Fueron, porque tuvieron la mala suerte de nacer en tan aciagos siglos, espléndidas escritoras que la historia silenció. Y en todas sus biografías, aparte de destacar en tan noble arte, concurre la característica de ser murcianas de nacencia. Aunque la sociedad de sus épocas pronto las olvidó. Y no con el inefable paso de los siglos, que también, sino mientras creaban literatura que daba sopas con ondas a sus coetáneos. Sin embargo, sus nombres cimentan la creación literaria en la Región y son dignas, aunque poco se estile en estas latitudes, de honra y reconocimiento.
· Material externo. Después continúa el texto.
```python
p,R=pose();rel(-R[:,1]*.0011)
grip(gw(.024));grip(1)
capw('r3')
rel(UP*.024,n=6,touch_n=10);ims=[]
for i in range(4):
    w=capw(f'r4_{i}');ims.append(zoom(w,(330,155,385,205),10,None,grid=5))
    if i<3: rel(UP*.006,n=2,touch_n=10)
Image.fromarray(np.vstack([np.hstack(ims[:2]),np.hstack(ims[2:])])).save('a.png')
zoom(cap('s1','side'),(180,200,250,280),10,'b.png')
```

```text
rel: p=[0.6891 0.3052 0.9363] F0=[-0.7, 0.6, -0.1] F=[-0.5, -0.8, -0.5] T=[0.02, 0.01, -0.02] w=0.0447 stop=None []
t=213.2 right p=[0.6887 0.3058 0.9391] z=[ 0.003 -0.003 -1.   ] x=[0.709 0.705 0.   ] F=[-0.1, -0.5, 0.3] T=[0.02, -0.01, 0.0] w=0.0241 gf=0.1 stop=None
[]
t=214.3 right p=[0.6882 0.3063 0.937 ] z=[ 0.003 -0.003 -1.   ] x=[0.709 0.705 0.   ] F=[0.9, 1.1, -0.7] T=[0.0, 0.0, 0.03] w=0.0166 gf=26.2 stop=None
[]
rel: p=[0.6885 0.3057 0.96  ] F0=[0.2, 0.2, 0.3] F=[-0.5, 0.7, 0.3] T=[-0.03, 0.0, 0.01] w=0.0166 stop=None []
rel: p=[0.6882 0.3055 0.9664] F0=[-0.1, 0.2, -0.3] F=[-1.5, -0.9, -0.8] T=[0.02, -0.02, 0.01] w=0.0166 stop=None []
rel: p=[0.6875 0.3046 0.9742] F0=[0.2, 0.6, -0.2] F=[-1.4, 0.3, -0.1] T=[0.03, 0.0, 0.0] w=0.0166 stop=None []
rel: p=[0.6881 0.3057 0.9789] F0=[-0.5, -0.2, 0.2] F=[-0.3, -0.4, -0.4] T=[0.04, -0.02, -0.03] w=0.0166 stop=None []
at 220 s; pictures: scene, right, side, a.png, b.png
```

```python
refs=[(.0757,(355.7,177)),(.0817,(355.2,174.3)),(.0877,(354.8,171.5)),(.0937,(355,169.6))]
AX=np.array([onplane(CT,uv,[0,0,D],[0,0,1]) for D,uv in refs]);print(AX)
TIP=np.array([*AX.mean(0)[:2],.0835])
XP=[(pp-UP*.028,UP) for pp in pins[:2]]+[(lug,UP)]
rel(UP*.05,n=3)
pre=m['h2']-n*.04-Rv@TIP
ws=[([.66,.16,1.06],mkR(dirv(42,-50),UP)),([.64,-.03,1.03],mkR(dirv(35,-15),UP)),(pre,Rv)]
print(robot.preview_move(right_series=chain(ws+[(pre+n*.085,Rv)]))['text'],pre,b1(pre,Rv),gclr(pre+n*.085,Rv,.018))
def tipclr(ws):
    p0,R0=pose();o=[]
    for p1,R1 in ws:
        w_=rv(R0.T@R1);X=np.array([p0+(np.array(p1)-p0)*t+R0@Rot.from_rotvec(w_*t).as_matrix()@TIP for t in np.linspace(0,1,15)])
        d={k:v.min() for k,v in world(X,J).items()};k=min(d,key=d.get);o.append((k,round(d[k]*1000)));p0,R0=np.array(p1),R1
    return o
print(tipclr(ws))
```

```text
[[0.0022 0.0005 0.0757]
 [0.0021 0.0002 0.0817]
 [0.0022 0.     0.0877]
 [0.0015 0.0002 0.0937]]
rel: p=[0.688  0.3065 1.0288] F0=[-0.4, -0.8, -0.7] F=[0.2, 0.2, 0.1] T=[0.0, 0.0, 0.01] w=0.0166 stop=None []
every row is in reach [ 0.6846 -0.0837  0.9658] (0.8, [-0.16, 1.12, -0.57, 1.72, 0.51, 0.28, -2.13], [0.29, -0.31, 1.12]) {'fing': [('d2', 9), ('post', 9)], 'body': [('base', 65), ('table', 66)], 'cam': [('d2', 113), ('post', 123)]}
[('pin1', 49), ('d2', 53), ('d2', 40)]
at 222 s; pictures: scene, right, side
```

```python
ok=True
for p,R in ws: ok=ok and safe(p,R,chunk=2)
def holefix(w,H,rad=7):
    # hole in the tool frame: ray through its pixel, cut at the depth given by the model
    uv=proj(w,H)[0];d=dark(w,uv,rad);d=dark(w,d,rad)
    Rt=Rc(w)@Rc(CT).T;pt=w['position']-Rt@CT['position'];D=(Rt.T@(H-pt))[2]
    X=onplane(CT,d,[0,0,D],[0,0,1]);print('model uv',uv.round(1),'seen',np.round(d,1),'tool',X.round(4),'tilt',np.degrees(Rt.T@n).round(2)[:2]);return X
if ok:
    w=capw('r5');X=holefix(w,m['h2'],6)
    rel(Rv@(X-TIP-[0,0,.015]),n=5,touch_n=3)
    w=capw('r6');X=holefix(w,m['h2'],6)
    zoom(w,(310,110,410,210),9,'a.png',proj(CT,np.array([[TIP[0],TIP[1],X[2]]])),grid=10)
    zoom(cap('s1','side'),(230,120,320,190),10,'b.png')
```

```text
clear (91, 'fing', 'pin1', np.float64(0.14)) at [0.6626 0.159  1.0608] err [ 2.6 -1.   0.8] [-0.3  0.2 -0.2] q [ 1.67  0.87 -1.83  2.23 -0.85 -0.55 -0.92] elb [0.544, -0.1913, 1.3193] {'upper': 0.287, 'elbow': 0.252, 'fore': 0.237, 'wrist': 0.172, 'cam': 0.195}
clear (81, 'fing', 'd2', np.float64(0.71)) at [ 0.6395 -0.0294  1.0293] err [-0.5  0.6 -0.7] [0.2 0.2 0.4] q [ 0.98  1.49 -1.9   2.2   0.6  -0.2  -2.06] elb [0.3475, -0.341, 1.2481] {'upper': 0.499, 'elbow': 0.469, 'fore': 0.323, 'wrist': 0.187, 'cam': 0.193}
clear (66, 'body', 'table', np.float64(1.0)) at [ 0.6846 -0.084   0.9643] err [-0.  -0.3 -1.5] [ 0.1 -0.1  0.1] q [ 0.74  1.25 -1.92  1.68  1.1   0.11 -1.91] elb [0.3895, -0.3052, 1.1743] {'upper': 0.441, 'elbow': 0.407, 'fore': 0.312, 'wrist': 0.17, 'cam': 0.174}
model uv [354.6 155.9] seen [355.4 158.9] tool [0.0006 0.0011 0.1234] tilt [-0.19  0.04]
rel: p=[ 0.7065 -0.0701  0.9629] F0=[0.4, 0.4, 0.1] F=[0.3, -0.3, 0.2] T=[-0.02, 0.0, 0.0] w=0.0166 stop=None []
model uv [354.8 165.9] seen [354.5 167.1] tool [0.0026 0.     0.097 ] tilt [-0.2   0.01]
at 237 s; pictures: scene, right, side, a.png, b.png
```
A eso vamos.
Cuentan algunos autores que Santa Florentina (535?-615?), una de los cuatro hermanos y santos cartageneros, ya se dedicaba con mucho acierto a la poesía. Pero de ella no se conserva ninguna creación. Tampoco resulta sospechoso, cuando menos, si tenemos en cuenta que hasta el siglo X no se atrevería una mujer a firmar su obra, como hizo la monja Ende, iluminadora de manuscritos en Gerona. Y muchos hasta dudan hoy de su nombre. Comprobado queda, al menos, que los hermanos de Florentina le escribirían y dedicarían libros a esta cartagenera de la que se cuenta que rigió unos cuarenta monasterios con más de mil religiosas a su cargo.
José Amador de los Ríos, en su ‘Historia crítica de la literatura española’, refiere sobre Florentina que «no ajena por cierto del comercio de las letras y de la musa sagrada, la hermosa Florentina, siguiendo las huellas de sus hermanos aspiraba a hacer entre las matronas visigodas la misma cosecha alcanzada por Leandro [su hermano] entre los próceres del reino».
Leandro llegaría a escribir que Florentina era «la primera poetisa sagrada cuyo nombre registraba la historia de la letras españolas». Hay quien considera que sus creaciones se incorporaron a los textos de Leandro. Vaya usted a saber.
Llegado el siglo XVI, otra cartagenera, Ana María de Ávila, también religiosa, adquirió protagonismo en la nómina de célebres escritoras de nuestra gran tierra. En este caso, se conservan algunos de sus textos tras ser publicados en otros libros de su hermano Nicolás. Poco más se conoce de la mujer. Alberto Colao, en su obra ‘Intelectuales en la Cartagena del siglo XVII’, destaca que «la misma oscuridad que nos la oculta nos incita a imaginarla como una delicada dama, que sería en su época la más ideal mujer cartagenera».
Mucho más documentada está la historia de Sor Juana de la Cruz, quien, tras enviudar de Gaspar Ruir, ingresó en la Tercera Orden Seráfica. Como en otros casos similares, fue su confesor quien le ordenó que escribiera la historia de su vida.
Juana nació en la pedanía murciana de Beniaján, en cuya parroquia de San Juan Bautista fue bautizada el día 17 de junio de 1587. Con 22 años se casó con un granadino y en Granada fijarían su residencia. Ambos trabajaron como enfermeros del Hospital Real. Ya viuda, en 1650, Juana tomó el cordón y hábito franciscano. Ocho años después comenzó a escribir su autobiografía. Falleció en Granada, tal y como había profetizado, un 29 de marzo de 1675 y la Iglesia Católica impulsó su proceso de beatificación, aunque jamás concluyó. Eso sí, llegaron a otorgarle el grado de venerable madre.